何が起きたか

Googleのスンダー・ピチャイCEOがXへの投稿で、Geminiの月間ユーザーが10億人に到達したと表明しました。Googleにとって10億人規模に届いた製品はこれで14個目で、同社は「史上最速で成長した製品」と位置づけています。

数字の推移は急です。Geminiは2月時点で月間7億5000万人、7月下旬の決算説明では9億5000万人、そして広報のAlex Joseph氏によれば先週10億人に達しました。一方のOpenAIは8月6日、AIの使われ方を扱ったブログ記事の中で「10億人を超える人々がChatGPTを仕事に使っている」と記すかたちで、10億人到達をほぼ静かに公表しています。外部データでは6月時点で既に超えていたとの見方もありました。

「同じ10億人」ではない

注意すべきは、両社の数字が同じ物差しではないことです。OpenAI広報のLindsay McCallum氏は、月間10億人はかなり前に超えており、7月には週間で10億人に達したと説明しつつ、月間ユーザー数の開示は拒みました。週間と月間を単純比較する手段はなく、素直に読めば「規模はChatGPTが上、伸びはGeminiが速い」となります。

ただしOpenAI側には陰りも見えます。同社は2月時点で週間9億人を公表しており、そこから週間10億人まで5か月かかった計算です。「史上最速で成長したソフトウェア」と語られてきた製品としては、明確な減速です。

数字の正体はディストリビューション

Geminiの10億人は、他のGoogle製品に組み込まれたGemini機能を含まず、Geminiアプリ単体の数字とみられます。ただしAndroid端末にプリインストールされた分は含まれている模様です。Gemini責任者のJosh Woodward氏はiOSの利用者が1億人超だと投稿しており、逆算すればユーザーの大半はAndroid側にいることになります。

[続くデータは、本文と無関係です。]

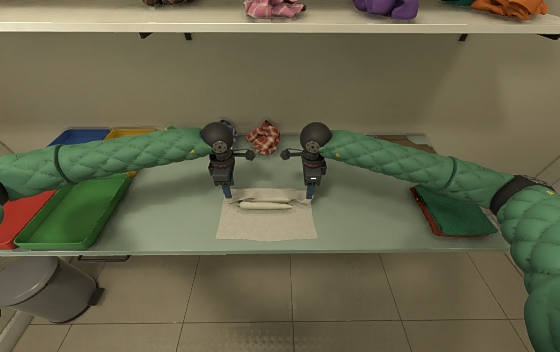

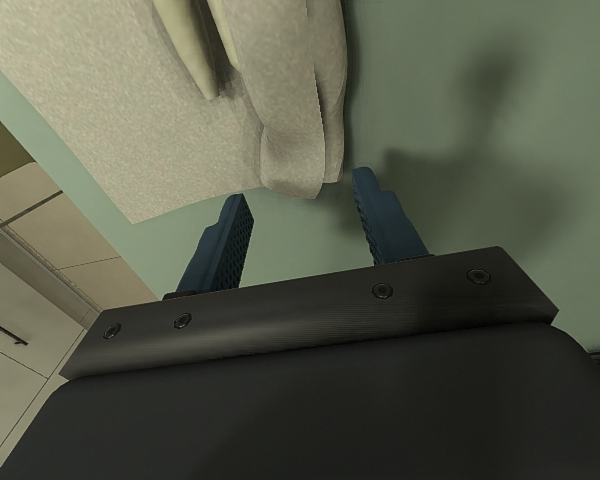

つまりGeminiの伸びは、モデルの優劣だけでなく端末という配布網の産物です。The Vergeが指摘するように、OpenAIが自社ハードウェアに関心を示す理由もここにあります。アプリストアの外側、OSの初期状態を押さえた側が有利になる構図が、数字として可視化されたわけです。

勝負の場所が移る

今年に入り競争は明確に接近しました。AnthropicのClaude Codeが現象化してOpenAIはCodexで追う展開になり、Googleは自社製品群にGeminiを織り込みました。Anthropicは利用者数を開示しておらず、推計では数千万人規模とされますが、成長は速いとみられます。モデルの優位は各社の間で入れ替わり続け、いまや中国発のモデルも含めた競走です。ChatGPTは長らくAIチャットの代名詞であり、依然として最も知られた存在ですが、圧倒的なリードは事実上消えました。

10億人という到達点が横並びになった以上、次の争点は「ユーザーに何をさせるか」と「どう収益化するか」に移ります。

💼 事業会社視点:これは自社にどう効くか

日本企業にとって効くのは、この数字がモデル性能ではなく配布網の話である点です。Geminiの利用者の大半がAndroid経由と推定される事実は、「良いAIを作った側」ではなく「顧客の初期画面を押さえた側」が勝つことを示しています。自社プロダクトにAIを載せるSaaS・ECの事業責任者は、AI機能そのものを差別化要因と考えるのをやめ、既存の顧客接点と業務データにどう埋め込むかへ設計を移すべきです。

調達面では、単一ベンダー前提の見直し時期です。ChatGPTの週間9億人から10億人まで5か月という減速と、Geminiの7億5000万→10億人という追い上げは、性能・価格の優位が短期で入れ替わることを意味します。API層を抽象化し、モデルを差し替え可能にしておく投資は、いま実利があります。

受託開発では、Claude CodeとCodexの応酬が示す通り、コーディング支援の水準が半年単位で変わります。工数見積りの前提を年次で固定せず、四半期で改定する運用に切り替えるのが現実的です。加えて、Anthropicが利用者数を開示せず推計で数千万人規模とされる点は、規模=実務価値ではないことの裏返しでもあります。ユーザー数の大きさで採用モデルを決めないことです。